Die experimentellen Strömungsanalysen an den Barthaaren erfolgen im Strömungstechniklabor der Universität Rostock im Rahmen eines gemeinsamen DFG-Projekts im Schwerpunktprogramm 1207 „Strömungsbeeinflussung in Natur und Technik“. Hier steht mit einer speziell konzipierten Anlage eine berührungsfreie optische Messtechnik zur Ermittlung mikroskopischer Geschwindigkeitsfelder zur Verfügung. Ein Alleinstellungsmerkmal dieses Aufbaus ist die Möglichkeit, alle drei Komponenten des Geschwindigkeitsvektors als Vektorfeld mit mehr als 1000 Messpunkten auf einer Fläche bis hinunter zu einem Quadratmillimeter zu messen. Ziel ist es, nicht nur die Strömungsvorgänge an einer Robbenvibrisse zu analysieren, sondern auch, den Wirkungsmechanismus der Wirbelunterdrückung auf strömungsmechanische Anwendungen zu übertragen.

Immerhin gelingt es der Robbenvibrisse nach langem evolutionärem Optimierungsprozess, die störenden dynamischen Kräfte einer selbst erzeugten Wirbelstraße wirkungsvoll auszuschalten. Damit wird die dreidimensionale Vibrissenstruktur hoch interessant für maritime Anwendungen, bei denen dynamische Lasten aus der Umströmung ein entscheidender Konstruktionsparameter sind, wie sie heute bei Brückenpfeilern oder Fundamenten von Off-Shore-Plattformen vorkommen.

Erste Ergebnisse aus einer Kraftmessung an einer umströmten Robbenvibrisse, die am MarineScience-Center durchgeführt wurden, zeigen grundsätzlich die Wirksamkeit der dreidimensionalen Struktur der Vibrisse.

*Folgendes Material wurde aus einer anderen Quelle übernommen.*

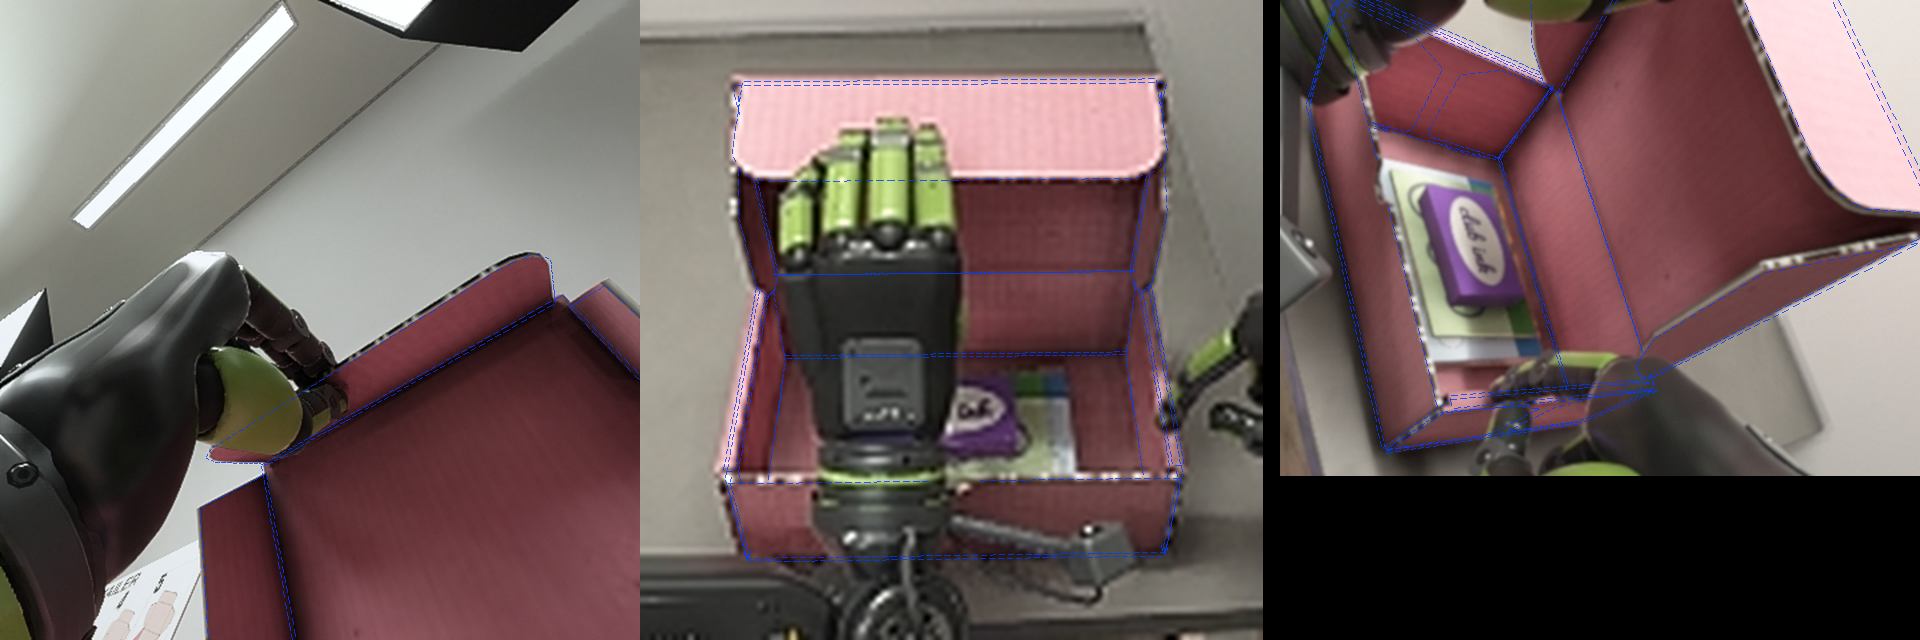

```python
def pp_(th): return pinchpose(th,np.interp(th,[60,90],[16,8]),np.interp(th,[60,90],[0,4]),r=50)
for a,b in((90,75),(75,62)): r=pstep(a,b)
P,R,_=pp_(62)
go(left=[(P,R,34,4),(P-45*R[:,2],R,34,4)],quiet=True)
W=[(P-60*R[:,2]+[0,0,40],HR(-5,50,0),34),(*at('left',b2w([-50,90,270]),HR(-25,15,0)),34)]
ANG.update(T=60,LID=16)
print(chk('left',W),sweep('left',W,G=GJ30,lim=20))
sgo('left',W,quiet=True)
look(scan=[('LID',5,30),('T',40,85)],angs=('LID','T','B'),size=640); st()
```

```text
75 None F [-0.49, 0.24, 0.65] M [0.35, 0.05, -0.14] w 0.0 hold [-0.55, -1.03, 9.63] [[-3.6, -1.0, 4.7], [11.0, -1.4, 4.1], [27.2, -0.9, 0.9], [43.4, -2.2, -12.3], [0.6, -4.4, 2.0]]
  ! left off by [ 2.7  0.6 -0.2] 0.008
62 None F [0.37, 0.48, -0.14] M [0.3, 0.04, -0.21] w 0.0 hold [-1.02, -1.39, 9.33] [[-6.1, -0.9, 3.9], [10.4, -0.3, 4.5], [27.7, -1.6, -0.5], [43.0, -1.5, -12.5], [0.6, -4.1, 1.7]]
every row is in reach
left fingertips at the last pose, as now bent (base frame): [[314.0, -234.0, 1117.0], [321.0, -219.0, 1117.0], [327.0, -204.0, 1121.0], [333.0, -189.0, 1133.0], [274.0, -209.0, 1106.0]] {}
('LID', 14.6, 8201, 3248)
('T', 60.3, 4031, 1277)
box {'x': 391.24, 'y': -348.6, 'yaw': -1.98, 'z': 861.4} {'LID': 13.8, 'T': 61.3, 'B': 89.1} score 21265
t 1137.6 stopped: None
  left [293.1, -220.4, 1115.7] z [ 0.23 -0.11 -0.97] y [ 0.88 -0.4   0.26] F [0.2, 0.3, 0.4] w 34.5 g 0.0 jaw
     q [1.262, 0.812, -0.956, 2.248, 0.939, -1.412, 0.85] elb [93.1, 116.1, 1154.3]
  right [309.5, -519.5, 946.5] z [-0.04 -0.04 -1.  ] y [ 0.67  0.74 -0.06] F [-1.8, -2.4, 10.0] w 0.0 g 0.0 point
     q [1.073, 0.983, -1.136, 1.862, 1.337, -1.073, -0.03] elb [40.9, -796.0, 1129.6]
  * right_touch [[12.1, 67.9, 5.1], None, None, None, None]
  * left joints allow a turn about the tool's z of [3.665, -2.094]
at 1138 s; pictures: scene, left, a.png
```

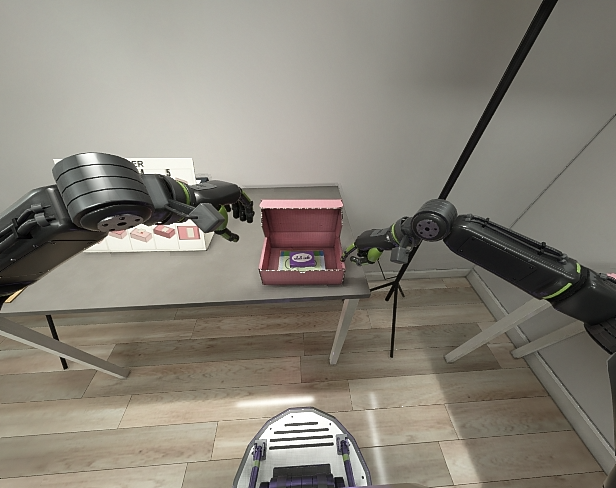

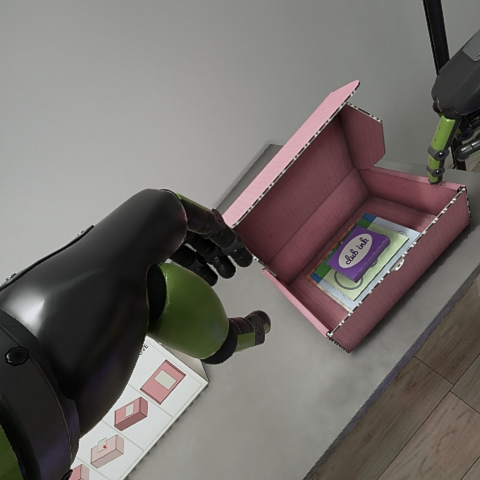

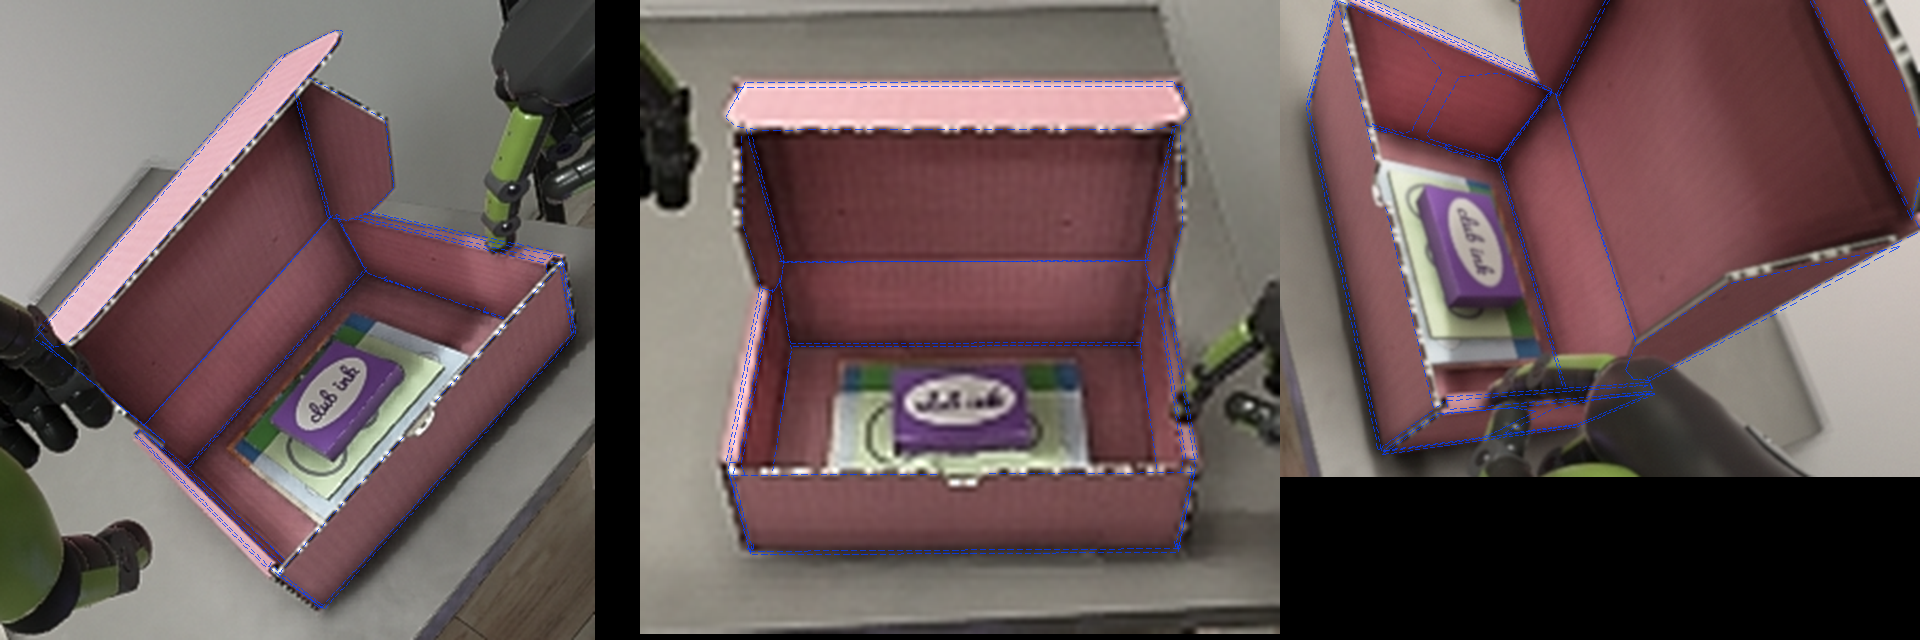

Mithilfe der Stereo-µPIV Messung im Strömungsmechaniklabor können nun das Geschwindigkeitsfeld und die Turbulenzeigenschaften des Nachlaufgebiets hinter einer Robbenvibrisse experimentell bestimmt werden. Da mit dem PIV-System eine große Zahl momentaner Geschwindigkeitsfelder ermittelt wird, ist es möglich, auch Aussagen über die turbulenten Schwankungsgrößen abzuleiten. Die experimentellen Ergebnisse zeigen tatsächlich eine Unterdrückung der störenden selbsterzeugten Wirbelstraße hinter dem Seehundbarthaar. In einer zukünftigen technischen Anwendung lässt sich dieser Effekt ausnutzen. Beispielsweise könnten bionische, also nach dem Vorbild des Seehundbarthaars konturierte Sensoren helfen, wirbelbasierte Durchflussmesssysteme in ihrer Genauigkeit zu verbessern. Diese sind beispielsweise in Heizungsanlagen weit verbreitet. Auch das Schwingen von frei hängenden Leitungen oder die Vibration von Antennen ließe sich mit einer dreidimensionalen Konturierung nach dem Vorbild der Vibrisse vermeiden.

In den kommenden Messungen werden die Auswirkungen der Konturierung der Vibrissen ebenso untersucht wie die Einflüsse der Anordnung der Vibrissen als Sensorensemble.

Dazu ist nicht nur die Konstruktion eines vollständigen Robbenkopfmodells geplant, sondern es werden auch eine Reihe Messungen mit den seit Mai 2008 in Hohe Düne lebenden Robben durchgeführt, die inzwischen in der Lage sind, den Beutefang auch unter Mitführung von Videomesstechnik durchzuführen. Auf diese Weise können die Bewegungen der Vibrissen während der Spurverfolgung „live“ beobachtet werden.

Die Autoren sind Wissenschaftler an der Universität Rostock: Martin Brede am Lehrstuhl Strömungsmechanik von Alfred Leder. Guido Dehnhardt, Institut für Biowissenschaften, ist Leiter der Arbeitsgruppe „Sensorische und kognitive Ökologie“.